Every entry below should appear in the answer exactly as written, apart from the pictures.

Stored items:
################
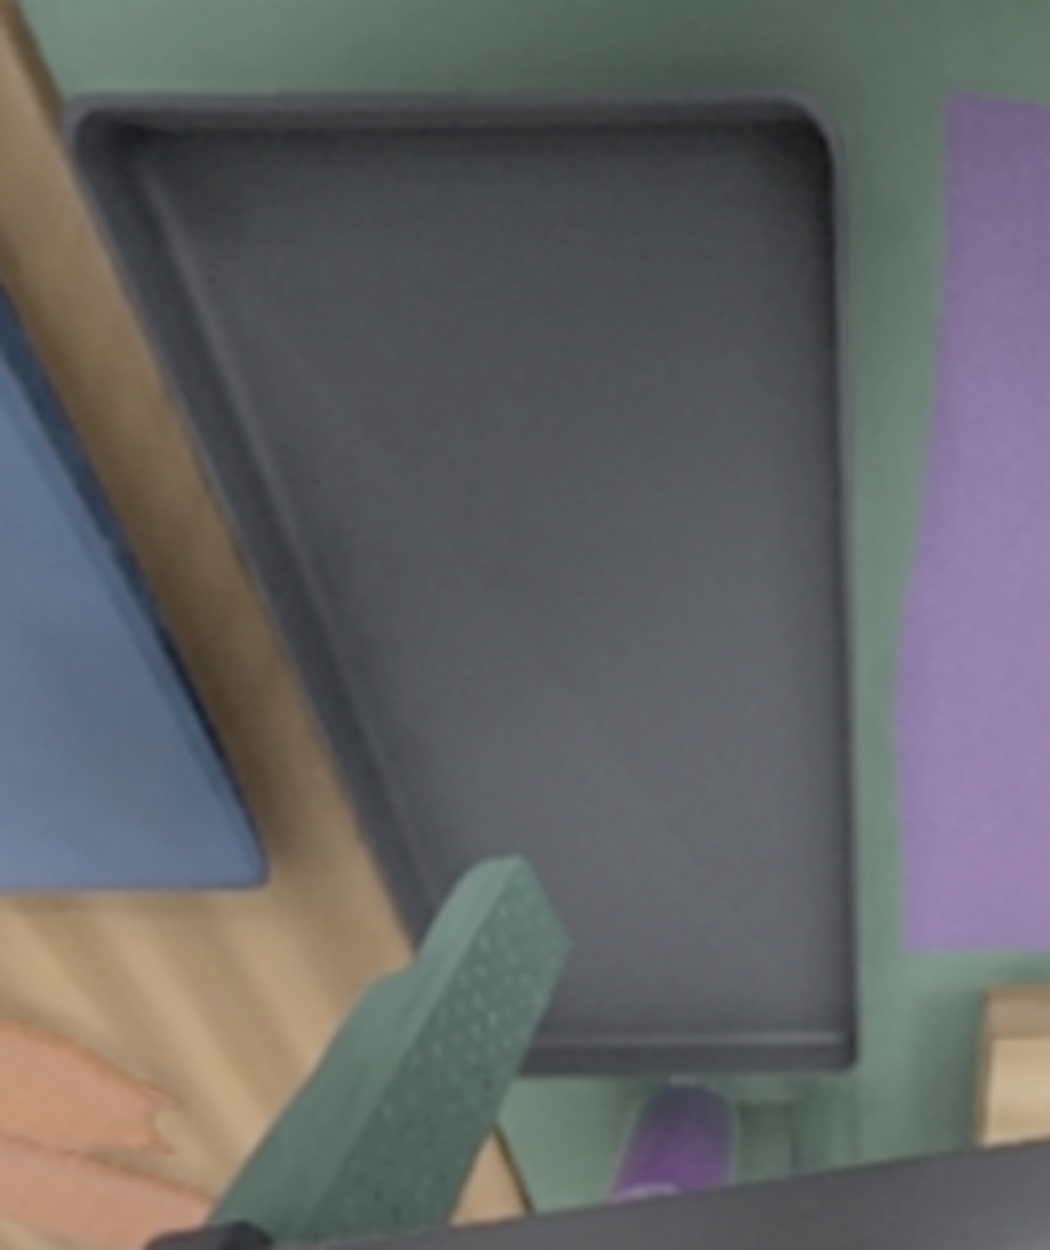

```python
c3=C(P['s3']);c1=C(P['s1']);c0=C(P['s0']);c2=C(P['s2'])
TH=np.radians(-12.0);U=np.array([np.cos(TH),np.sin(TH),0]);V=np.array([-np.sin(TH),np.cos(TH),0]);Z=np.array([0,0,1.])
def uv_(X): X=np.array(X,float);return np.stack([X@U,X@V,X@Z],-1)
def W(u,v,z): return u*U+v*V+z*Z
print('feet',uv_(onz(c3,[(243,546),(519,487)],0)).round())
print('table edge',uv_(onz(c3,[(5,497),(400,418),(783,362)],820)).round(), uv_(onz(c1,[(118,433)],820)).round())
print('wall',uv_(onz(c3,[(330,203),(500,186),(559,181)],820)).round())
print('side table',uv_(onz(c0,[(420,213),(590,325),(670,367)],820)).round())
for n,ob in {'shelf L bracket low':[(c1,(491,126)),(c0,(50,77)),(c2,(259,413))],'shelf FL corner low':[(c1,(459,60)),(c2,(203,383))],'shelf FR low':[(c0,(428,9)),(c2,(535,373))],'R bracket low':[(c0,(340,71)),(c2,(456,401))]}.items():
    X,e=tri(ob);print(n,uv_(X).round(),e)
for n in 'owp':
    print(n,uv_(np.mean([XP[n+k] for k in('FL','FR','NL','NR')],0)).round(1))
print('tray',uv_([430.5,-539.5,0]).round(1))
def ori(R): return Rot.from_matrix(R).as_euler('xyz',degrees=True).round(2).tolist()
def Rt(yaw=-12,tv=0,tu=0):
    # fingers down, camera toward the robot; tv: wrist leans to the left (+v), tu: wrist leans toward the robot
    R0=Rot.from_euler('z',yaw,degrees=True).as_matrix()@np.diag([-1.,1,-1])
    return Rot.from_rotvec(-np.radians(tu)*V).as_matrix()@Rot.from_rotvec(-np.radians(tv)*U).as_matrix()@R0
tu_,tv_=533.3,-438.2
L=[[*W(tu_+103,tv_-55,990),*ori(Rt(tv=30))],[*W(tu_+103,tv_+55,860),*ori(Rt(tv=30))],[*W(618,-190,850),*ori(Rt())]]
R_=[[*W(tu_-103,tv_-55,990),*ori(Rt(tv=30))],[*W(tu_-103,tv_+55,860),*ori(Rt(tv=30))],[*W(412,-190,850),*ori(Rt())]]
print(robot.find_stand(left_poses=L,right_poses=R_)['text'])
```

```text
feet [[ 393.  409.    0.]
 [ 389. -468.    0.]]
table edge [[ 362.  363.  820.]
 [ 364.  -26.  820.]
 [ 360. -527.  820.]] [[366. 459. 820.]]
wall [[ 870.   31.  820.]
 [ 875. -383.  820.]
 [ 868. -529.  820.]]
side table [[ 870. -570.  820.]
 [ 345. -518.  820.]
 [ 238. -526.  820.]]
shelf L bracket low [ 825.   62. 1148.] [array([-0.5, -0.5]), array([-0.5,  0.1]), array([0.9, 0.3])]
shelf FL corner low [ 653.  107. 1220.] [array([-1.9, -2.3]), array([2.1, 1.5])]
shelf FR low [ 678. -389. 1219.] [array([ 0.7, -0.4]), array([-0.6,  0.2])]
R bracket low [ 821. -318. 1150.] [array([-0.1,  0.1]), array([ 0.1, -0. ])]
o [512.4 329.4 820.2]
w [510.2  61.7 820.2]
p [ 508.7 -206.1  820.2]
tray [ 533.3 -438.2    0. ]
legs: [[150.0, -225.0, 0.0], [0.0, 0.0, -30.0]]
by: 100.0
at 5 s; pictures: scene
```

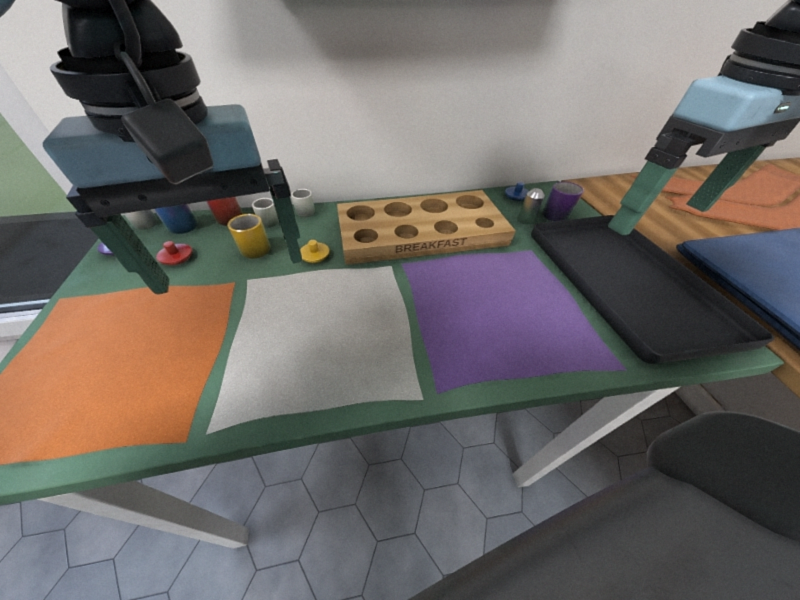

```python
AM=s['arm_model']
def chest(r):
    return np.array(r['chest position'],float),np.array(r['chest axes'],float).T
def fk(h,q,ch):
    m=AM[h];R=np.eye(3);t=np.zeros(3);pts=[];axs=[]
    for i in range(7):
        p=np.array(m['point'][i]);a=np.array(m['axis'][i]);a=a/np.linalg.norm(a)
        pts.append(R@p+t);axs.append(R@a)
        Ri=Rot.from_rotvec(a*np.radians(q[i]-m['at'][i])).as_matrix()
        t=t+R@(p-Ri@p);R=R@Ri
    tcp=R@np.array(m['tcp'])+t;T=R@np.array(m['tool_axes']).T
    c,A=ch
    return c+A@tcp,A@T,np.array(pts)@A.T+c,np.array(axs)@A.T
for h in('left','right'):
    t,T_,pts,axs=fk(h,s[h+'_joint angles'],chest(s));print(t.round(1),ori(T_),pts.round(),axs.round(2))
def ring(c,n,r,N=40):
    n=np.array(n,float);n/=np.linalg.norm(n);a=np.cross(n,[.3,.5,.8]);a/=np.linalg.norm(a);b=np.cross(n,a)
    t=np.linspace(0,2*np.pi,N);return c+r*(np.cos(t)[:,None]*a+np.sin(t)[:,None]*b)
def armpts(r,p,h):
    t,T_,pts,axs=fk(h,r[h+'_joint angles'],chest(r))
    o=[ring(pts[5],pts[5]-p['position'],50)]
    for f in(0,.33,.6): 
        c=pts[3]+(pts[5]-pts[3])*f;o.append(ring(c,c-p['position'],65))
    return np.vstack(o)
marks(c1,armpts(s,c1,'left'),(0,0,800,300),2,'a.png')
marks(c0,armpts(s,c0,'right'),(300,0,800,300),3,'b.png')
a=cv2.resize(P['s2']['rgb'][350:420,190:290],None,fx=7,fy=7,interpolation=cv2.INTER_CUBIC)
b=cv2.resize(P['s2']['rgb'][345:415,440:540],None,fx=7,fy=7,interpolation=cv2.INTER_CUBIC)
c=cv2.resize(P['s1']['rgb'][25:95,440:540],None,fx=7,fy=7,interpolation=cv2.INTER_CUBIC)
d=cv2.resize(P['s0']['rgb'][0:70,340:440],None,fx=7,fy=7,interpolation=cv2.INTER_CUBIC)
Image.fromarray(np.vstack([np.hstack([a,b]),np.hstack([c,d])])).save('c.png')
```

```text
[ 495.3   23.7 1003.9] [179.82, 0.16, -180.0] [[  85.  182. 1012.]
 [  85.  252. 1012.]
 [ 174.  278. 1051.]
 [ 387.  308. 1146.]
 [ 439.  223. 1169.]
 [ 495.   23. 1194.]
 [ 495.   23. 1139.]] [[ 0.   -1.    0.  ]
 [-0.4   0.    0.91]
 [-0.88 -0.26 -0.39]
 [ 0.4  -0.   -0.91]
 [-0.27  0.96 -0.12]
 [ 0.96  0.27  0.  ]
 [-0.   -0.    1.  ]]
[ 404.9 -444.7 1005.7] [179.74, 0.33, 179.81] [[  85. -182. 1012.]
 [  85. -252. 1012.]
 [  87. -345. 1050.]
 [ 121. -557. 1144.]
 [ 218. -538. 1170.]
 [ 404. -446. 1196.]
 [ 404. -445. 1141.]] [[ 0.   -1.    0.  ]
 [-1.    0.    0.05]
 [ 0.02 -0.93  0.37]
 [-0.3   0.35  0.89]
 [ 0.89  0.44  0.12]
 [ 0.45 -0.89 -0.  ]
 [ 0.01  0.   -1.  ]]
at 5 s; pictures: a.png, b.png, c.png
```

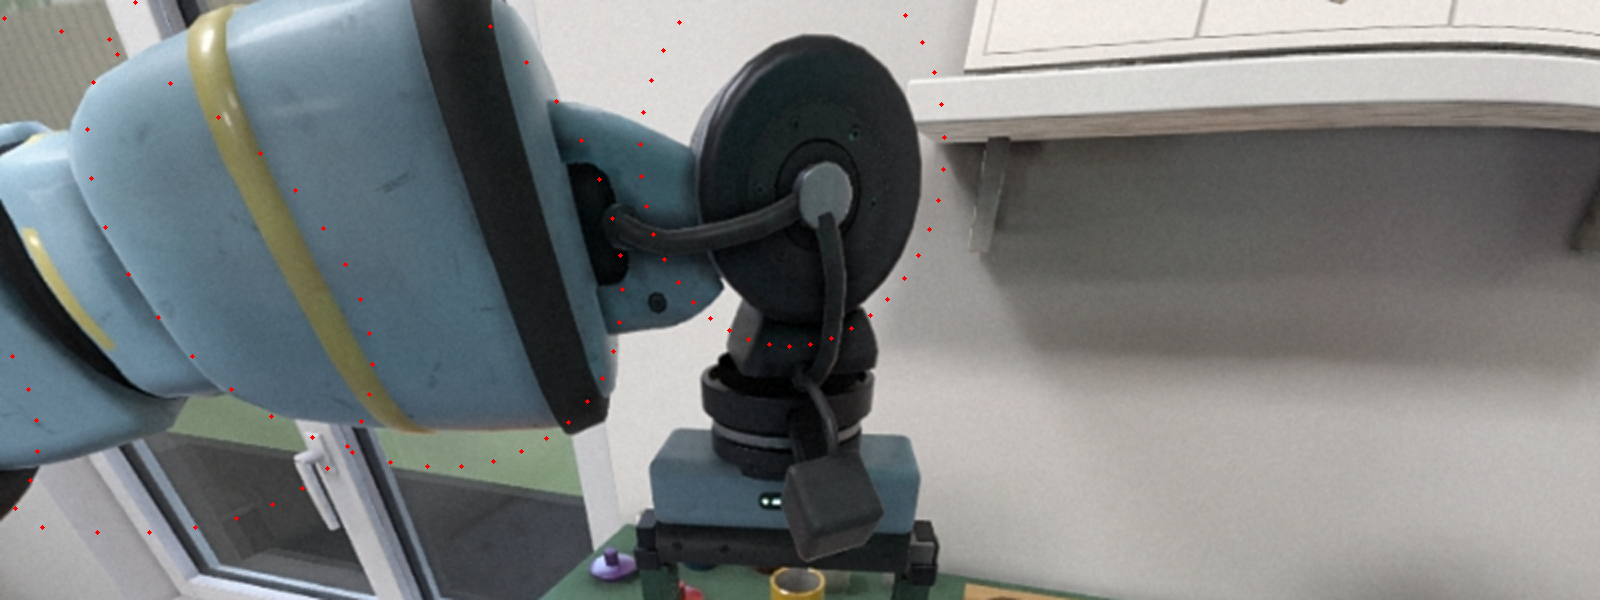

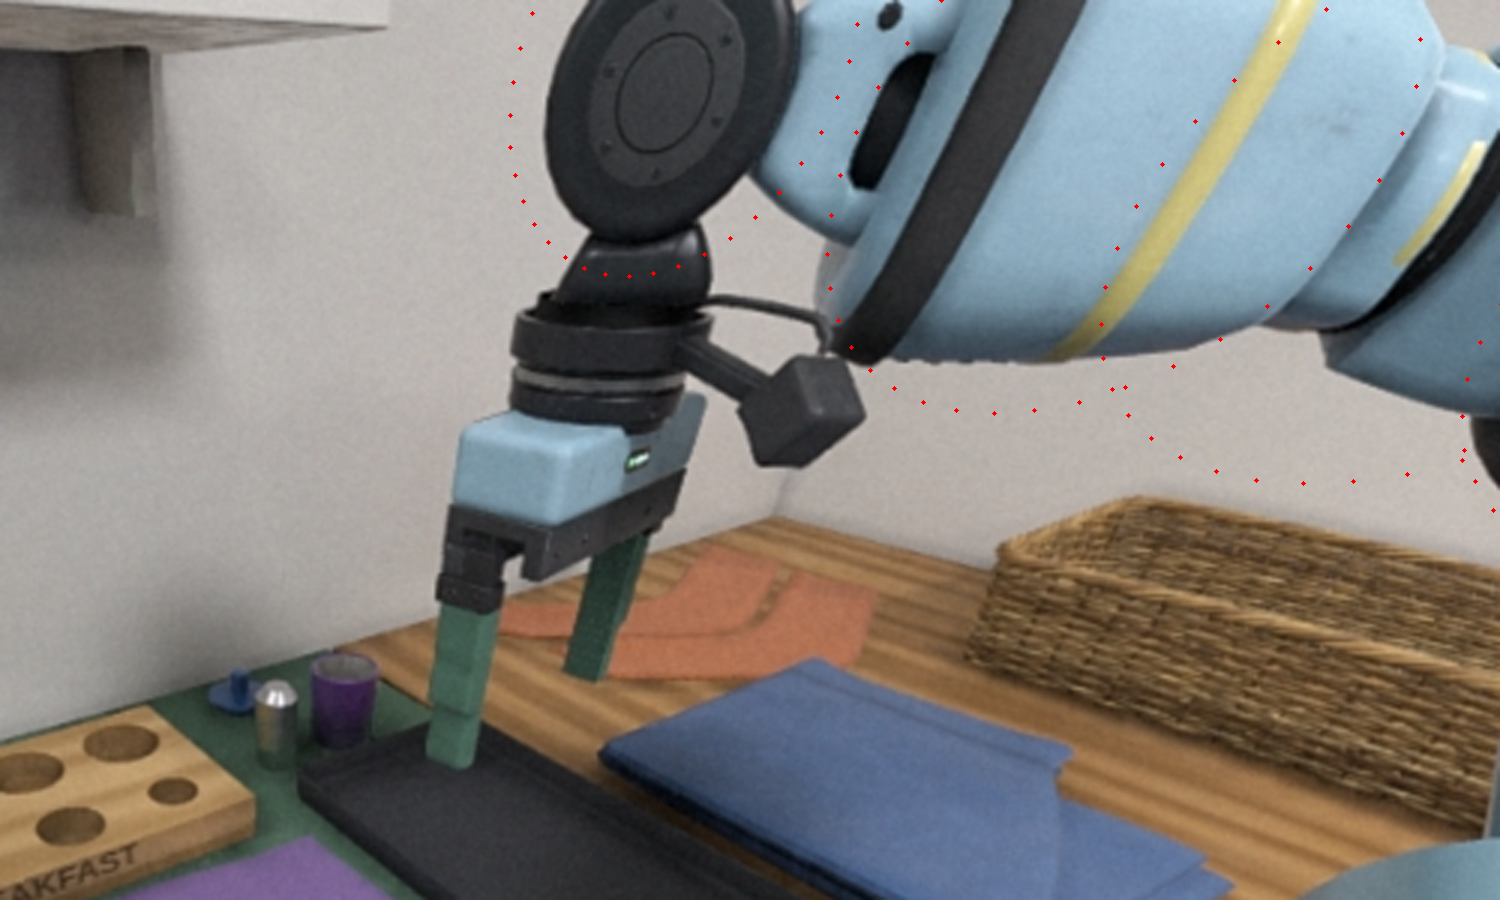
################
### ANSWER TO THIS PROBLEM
```python
c3=C(P['s3']);c1=C(P['s1']);c0=C(P['s0']);c2=C(P['s2'])
TH=np.radians(-12.0);U=np.array([np.cos(TH),np.sin(TH),0]);V=np.array([-np.sin(TH),np.cos(TH),0]);Z=np.array([0,0,1.])
def uv_(X): X=np.array(X,float);return np.stack([X@U,X@V,X@Z],-1)
def W(u,v,z): return u*U+v*V+z*Z
print('feet',uv_(onz(c3,[(243,546),(519,487)],0)).round())
print('table edge',uv_(onz(c3,[(5,497),(400,418),(783,362)],820)).round(), uv_(onz(c1,[(118,433)],820)).round())
print('wall',uv_(onz(c3,[(330,203),(500,186),(559,181)],820)).round())
print('side table',uv_(onz(c0,[(420,213),(590,325),(670,367)],820)).round())
for n,ob in {'shelf L bracket low':[(c1,(491,126)),(c0,(50,77)),(c2,(259,413))],'shelf FL corner low':[(c1,(459,60)),(c2,(203,383))],'shelf FR low':[(c0,(428,9)),(c2,(535,373))],'R bracket low':[(c0,(340,71)),(c2,(456,401))]}.items():
    X,e=tri(ob);print(n,uv_(X).round(),e)
for n in 'owp':
    print(n,uv_(np.mean([XP[n+k] for k in('FL','FR','NL','NR')],0)).round(1))
print('tray',uv_([430.5,-539.5,0]).round(1))
def ori(R): return Rot.from_matrix(R).as_euler('xyz',degrees=True).round(2).tolist()
def Rt(yaw=-12,tv=0,tu=0):
    # fingers down, camera toward the robot; tv: wrist leans to the left (+v), tu: wrist leans toward the robot
    R0=Rot.from_euler('z',yaw,degrees=True).as_matrix()@np.diag([-1.,1,-1])
    return Rot.from_rotvec(-np.radians(tu)*V).as_matrix()@Rot.from_rotvec(-np.radians(tv)*U).as_matrix()@R0
tu_,tv_=533.3,-438.2
L=[[*W(tu_+103,tv_-55,990),*ori(Rt(tv=30))],[*W(tu_+103,tv_+55,860),*ori(Rt(tv=30))],[*W(618,-190,850),*ori(Rt())]]
R_=[[*W(tu_-103,tv_-55,990),*ori(Rt(tv=30))],[*W(tu_-103,tv_+55,860),*ori(Rt(tv=30))],[*W(412,-190,850),*ori(Rt())]]
print(robot.find_stand(left_poses=L,right_poses=R_)['text'])
```

```text
feet [[ 393.  409.    0.]
 [ 389. -468.    0.]]
table edge [[ 362.  363.  820.]
 [ 364.  -26.  820.]
 [ 360. -527.  820.]] [[366. 459. 820.]]
wall [[ 870.   31.  820.]
 [ 875. -383.  820.]
 [ 868. -529.  820.]]
side table [[ 870. -570.  820.]
 [ 345. -518.  820.]
 [ 238. -526.  820.]]
shelf L bracket low [ 825.   62. 1148.] [array([-0.5, -0.5]), array([-0.5,  0.1]), array([0.9, 0.3])]
shelf FL corner low [ 653.  107. 1220.] [array([-1.9, -2.3]), array([2.1, 1.5])]
shelf FR low [ 678. -389. 1219.] [array([ 0.7, -0.4]), array([-0.6,  0.2])]
R bracket low [ 821. -318. 1150.] [array([-0.1,  0.1]), array([ 0.1, -0. ])]
o [512.4 329.4 820.2]
w [510.2  61.7 820.2]
p [ 508.7 -206.1  820.2]
tray [ 533.3 -438.2    0. ]
legs: [[150.0, -225.0, 0.0], [0.0, 0.0, -30.0]]
by: 100.0
at 5 s; pictures: scene
```


```python
AM=s['arm_model']
def chest(r):
    return np.array(r['chest position'],float),np.array(r['chest axes'],float).T
def fk(h,q,ch):
    m=AM[h];R=np.eye(3);t=np.zeros(3);pts=[];axs=[]
    for i in range(7):
        p=np.array(m['point'][i]);a=np.array(m['axis'][i]);a=a/np.linalg.norm(a)
        pts.append(R@p+t);axs.append(R@a)
        Ri=Rot.from_rotvec(a*np.radians(q[i]-m['at'][i])).as_matrix()
        t=t+R@(p-Ri@p);R=R@Ri
    tcp=R@np.array(m['tcp'])+t;T=R@np.array(m['tool_axes']).T
    c,A=ch
    return c+A@tcp,A@T,np.array(pts)@A.T+c,np.array(axs)@A.T
for h in('left','right'):
    t,T_,pts,axs=fk(h,s[h+'_joint angles'],chest(s));print(t.round(1),ori(T_),pts.round(),axs.round(2))
def ring(c,n,r,N=40):
    n=np.array(n,float);n/=np.linalg.norm(n);a=np.cross(n,[.3,.5,.8]);a/=np.linalg.norm(a);b=np.cross(n,a)
    t=np.linspace(0,2*np.pi,N);return c+r*(np.cos(t)[:,None]*a+np.sin(t)[:,None]*b)
def armpts(r,p,h):
    t,T_,pts,axs=fk(h,r[h+'_joint angles'],chest(r))
    o=[ring(pts[5],pts[5]-p['position'],50)]
    for f in(0,.33,.6): 
        c=pts[3]+(pts[5]-pts[3])*f;o.append(ring(c,c-p['position'],65))
    return np.vstack(o)
marks(c1,armpts(s,c1,'left'),(0,0,800,300),2,'a.png')
marks(c0,armpts(s,c0,'right'),(300,0,800,300),3,'b.png')
a=cv2.resize(P['s2']['rgb'][350:420,190:290],None,fx=7,fy=7,interpolation=cv2.INTER_CUBIC)
b=cv2.resize(P['s2']['rgb'][345:415,440:540],None,fx=7,fy=7,interpolation=cv2.INTER_CUBIC)
c=cv2.resize(P['s1']['rgb'][25:95,440:540],None,fx=7,fy=7,interpolation=cv2.INTER_CUBIC)
d=cv2.resize(P['s0']['rgb'][0:70,340:440],None,fx=7,fy=7,interpolation=cv2.INTER_CUBIC)
Image.fromarray(np.vstack([np.hstack([a,b]),np.hstack([c,d])])).save('c.png')
```

```text
[ 495.3   23.7 1003.9] [179.82, 0.16, -180.0] [[  85.  182. 1012.]
 [  85.  252. 1012.]
 [ 174.  278. 1051.]
 [ 387.  308. 1146.]
 [ 439.  223. 1169.]
 [ 495.   23. 1194.]
 [ 495.   23. 1139.]] [[ 0.   -1.    0.  ]
 [-0.4   0.    0.91]
 [-0.88 -0.26 -0.39]
 [ 0.4  -0.   -0.91]
 [-0.27  0.96 -0.12]
 [ 0.96  0.27  0.  ]
 [-0.   -0.    1.  ]]
[ 404.9 -444.7 1005.7] [179.74, 0.33, 179.81] [[  85. -182. 1012.]
 [  85. -252. 1012.]
 [  87. -345. 1050.]
 [ 121. -557. 1144.]
 [ 218. -538. 1170.]
 [ 404. -446. 1196.]
 [ 404. -445. 1141.]] [[ 0.   -1.    0.  ]
 [-1.    0.    0.05]
 [ 0.02 -0.93  0.37]
 [-0.3   0.35  0.89]
 [ 0.89  0.44  0.12]
 [ 0.45 -0.89 -0.  ]
 [ 0.01  0.   -1.  ]]
at 5 s; pictures: a.png, b.png, c.png
```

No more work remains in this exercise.